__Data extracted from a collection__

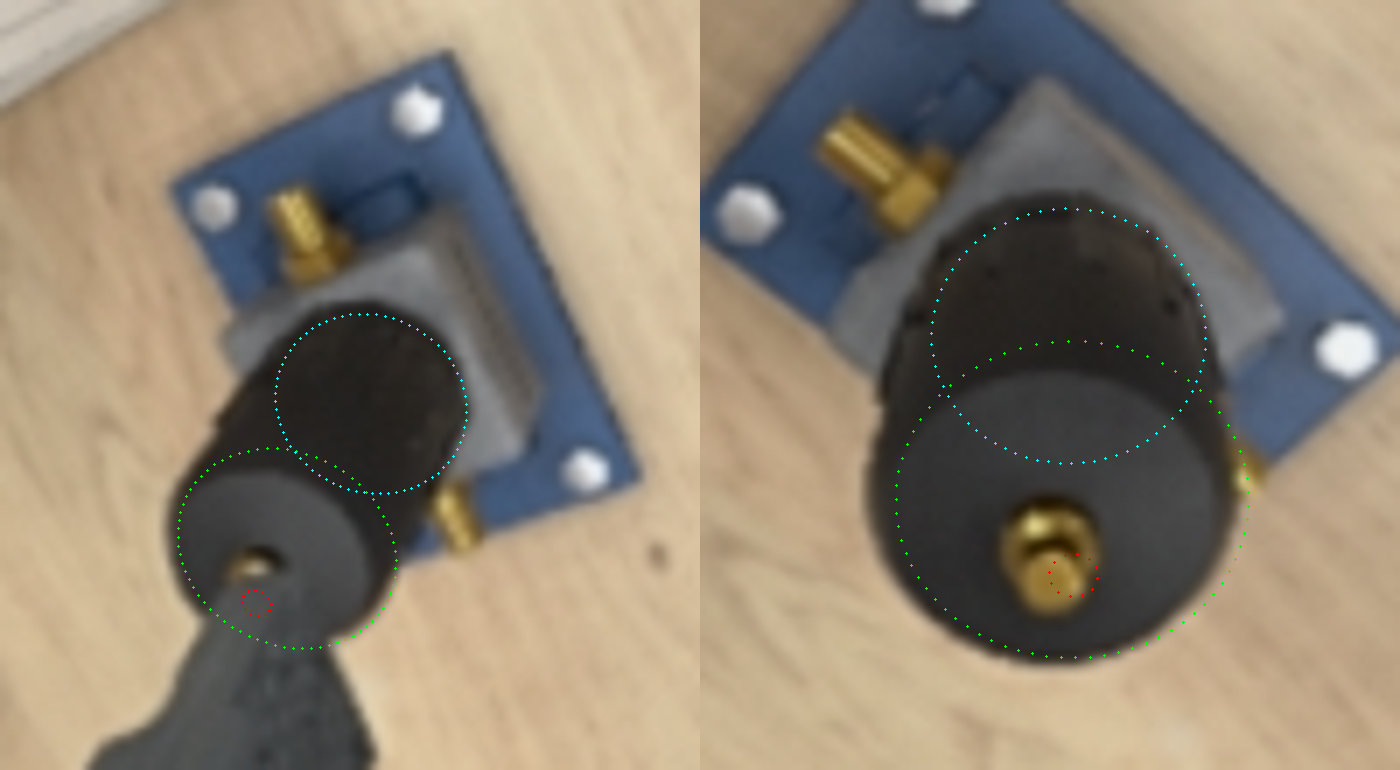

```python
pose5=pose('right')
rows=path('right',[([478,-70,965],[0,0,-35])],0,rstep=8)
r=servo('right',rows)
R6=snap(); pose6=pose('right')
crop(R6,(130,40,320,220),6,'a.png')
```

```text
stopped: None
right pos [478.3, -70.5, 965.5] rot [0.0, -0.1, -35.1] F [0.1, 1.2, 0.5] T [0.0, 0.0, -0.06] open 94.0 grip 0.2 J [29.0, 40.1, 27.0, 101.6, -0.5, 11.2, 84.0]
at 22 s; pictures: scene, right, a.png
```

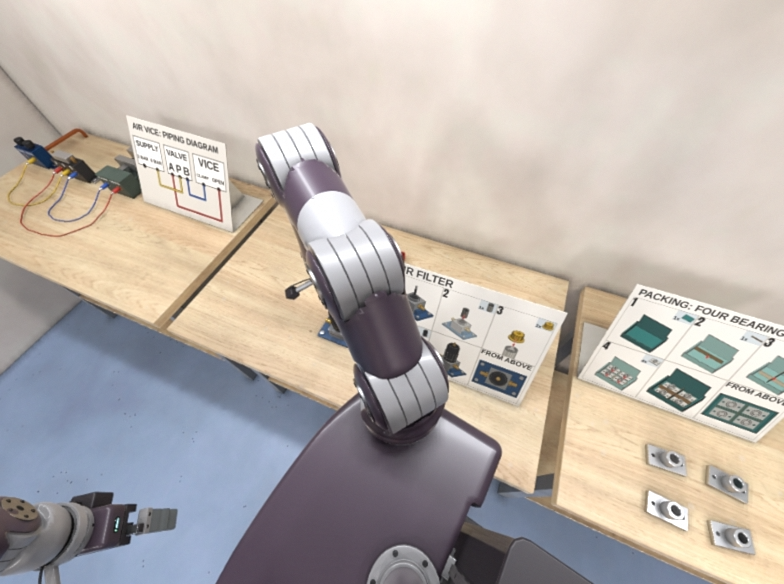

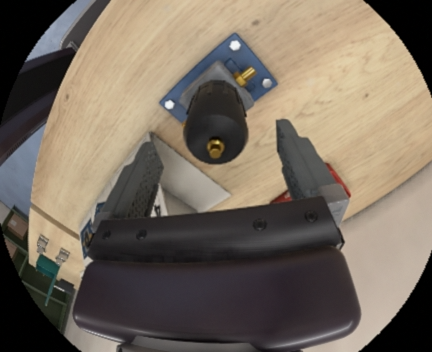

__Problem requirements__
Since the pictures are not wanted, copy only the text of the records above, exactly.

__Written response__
```python
pose5=pose('right')
rows=path('right',[([478,-70,965],[0,0,-35])],0,rstep=8)
r=servo('right',rows)
R6=snap(); pose6=pose('right')
crop(R6,(130,40,320,220),6,'a.png')
```

```text
stopped: None
right pos [478.3, -70.5, 965.5] rot [0.0, -0.1, -35.1] F [0.1, 1.2, 0.5] T [0.0, 0.0, -0.06] open 94.0 grip 0.2 J [29.0, 40.1, 27.0, 101.6, -0.5, 11.2, 84.0]
at 22 s; pictures: scene, right, a.png
```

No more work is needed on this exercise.